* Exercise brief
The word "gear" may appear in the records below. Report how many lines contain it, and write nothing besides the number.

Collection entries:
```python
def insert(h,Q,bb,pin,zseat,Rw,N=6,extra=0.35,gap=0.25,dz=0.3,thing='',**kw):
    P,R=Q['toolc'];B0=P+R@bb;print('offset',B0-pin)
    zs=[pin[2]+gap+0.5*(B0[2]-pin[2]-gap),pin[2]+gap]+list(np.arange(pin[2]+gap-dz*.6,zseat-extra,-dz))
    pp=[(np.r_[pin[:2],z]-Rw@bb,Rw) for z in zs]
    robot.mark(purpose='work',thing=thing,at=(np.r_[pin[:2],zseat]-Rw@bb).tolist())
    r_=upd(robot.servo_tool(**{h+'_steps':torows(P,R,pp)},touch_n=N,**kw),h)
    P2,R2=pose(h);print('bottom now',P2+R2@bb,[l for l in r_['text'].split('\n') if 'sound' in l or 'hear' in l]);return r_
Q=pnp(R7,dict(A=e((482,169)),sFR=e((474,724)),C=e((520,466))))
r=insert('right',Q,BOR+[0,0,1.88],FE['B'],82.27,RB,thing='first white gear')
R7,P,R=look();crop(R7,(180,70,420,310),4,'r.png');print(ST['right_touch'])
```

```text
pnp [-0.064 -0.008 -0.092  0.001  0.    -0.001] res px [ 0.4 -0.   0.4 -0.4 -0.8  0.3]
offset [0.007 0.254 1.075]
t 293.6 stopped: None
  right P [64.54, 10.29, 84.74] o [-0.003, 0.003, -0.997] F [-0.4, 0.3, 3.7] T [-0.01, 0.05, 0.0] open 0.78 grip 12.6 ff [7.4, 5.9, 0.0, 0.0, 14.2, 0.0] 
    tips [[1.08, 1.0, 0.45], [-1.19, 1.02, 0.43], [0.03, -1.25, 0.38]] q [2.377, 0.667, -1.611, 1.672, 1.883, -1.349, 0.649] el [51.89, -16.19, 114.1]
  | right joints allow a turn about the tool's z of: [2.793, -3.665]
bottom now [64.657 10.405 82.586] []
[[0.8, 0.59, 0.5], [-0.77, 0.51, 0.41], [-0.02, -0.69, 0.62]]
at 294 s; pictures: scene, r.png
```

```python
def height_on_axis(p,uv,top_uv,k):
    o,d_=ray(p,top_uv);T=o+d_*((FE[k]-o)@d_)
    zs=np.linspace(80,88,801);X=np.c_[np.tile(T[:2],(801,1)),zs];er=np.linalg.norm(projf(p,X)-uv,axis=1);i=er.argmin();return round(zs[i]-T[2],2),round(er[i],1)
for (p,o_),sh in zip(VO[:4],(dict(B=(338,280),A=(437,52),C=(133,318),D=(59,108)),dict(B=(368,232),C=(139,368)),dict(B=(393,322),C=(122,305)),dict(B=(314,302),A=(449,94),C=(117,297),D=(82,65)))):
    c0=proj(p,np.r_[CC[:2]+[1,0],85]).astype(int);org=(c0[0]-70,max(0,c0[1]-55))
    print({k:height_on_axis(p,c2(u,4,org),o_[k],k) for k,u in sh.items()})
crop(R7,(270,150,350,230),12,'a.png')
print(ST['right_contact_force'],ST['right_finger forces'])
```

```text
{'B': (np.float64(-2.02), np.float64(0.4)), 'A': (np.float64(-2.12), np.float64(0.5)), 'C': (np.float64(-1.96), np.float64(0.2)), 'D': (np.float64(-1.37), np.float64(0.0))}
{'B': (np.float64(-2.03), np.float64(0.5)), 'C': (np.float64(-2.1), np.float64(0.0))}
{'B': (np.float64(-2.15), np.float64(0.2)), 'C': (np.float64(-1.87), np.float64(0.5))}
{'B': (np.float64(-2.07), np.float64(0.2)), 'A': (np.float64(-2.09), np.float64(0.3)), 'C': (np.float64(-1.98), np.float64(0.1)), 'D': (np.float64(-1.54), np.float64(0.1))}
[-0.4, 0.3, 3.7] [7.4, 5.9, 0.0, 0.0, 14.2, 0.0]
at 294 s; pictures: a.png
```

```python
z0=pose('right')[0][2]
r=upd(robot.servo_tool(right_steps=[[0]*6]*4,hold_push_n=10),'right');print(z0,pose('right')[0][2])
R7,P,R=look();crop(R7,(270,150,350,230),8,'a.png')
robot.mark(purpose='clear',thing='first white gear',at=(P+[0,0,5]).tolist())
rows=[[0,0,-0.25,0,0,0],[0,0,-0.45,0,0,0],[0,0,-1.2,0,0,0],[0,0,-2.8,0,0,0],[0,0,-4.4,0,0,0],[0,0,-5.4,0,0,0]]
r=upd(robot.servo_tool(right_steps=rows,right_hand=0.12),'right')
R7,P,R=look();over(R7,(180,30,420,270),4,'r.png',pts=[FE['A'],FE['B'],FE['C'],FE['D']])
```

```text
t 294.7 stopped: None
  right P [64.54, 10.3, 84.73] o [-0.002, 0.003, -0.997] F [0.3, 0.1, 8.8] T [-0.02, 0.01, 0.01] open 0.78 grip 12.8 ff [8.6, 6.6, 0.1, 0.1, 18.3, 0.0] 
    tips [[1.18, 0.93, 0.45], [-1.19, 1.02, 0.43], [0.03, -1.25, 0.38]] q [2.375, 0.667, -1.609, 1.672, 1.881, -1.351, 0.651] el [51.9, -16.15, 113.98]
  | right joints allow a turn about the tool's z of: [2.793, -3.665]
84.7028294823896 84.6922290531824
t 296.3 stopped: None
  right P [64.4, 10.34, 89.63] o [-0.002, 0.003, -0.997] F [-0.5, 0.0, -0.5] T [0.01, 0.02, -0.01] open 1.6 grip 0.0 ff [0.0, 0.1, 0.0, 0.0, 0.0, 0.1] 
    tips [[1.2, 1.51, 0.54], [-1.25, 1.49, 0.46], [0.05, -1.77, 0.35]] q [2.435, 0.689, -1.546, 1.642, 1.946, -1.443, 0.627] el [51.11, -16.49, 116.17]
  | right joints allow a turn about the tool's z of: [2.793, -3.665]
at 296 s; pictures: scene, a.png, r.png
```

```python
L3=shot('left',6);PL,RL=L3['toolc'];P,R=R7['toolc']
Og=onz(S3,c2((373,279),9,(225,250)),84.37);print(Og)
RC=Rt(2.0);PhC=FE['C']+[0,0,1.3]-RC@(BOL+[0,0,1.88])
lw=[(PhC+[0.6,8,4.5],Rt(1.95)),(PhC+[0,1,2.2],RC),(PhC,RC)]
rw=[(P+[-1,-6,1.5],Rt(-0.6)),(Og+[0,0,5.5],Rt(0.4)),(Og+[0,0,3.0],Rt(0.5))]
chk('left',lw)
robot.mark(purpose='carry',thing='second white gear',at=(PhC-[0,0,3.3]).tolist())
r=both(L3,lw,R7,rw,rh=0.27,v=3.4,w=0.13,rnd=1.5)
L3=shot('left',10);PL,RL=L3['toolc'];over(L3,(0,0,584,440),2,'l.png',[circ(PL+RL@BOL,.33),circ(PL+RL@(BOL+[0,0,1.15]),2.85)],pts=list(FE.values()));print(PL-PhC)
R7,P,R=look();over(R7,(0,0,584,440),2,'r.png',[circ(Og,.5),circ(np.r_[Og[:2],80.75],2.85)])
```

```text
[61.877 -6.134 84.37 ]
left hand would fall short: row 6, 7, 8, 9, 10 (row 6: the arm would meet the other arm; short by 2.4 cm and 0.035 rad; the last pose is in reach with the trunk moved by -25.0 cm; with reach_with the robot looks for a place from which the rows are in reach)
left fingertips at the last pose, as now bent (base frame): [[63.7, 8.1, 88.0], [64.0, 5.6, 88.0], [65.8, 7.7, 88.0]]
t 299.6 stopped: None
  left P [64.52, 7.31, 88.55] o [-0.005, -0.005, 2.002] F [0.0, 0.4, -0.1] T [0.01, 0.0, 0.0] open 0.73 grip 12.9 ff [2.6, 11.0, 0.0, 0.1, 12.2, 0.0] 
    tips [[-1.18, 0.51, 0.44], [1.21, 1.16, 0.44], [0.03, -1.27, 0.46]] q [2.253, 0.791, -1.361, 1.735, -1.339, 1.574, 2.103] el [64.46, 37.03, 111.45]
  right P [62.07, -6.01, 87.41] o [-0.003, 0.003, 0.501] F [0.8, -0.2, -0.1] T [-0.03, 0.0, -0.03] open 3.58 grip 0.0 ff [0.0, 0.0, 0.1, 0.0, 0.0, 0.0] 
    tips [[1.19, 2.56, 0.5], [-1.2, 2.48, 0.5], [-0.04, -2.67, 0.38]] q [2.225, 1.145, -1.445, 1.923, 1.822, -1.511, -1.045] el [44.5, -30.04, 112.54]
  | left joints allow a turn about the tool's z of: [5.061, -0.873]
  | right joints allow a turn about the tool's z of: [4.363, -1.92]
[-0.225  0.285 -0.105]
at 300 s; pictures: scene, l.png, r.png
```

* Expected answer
3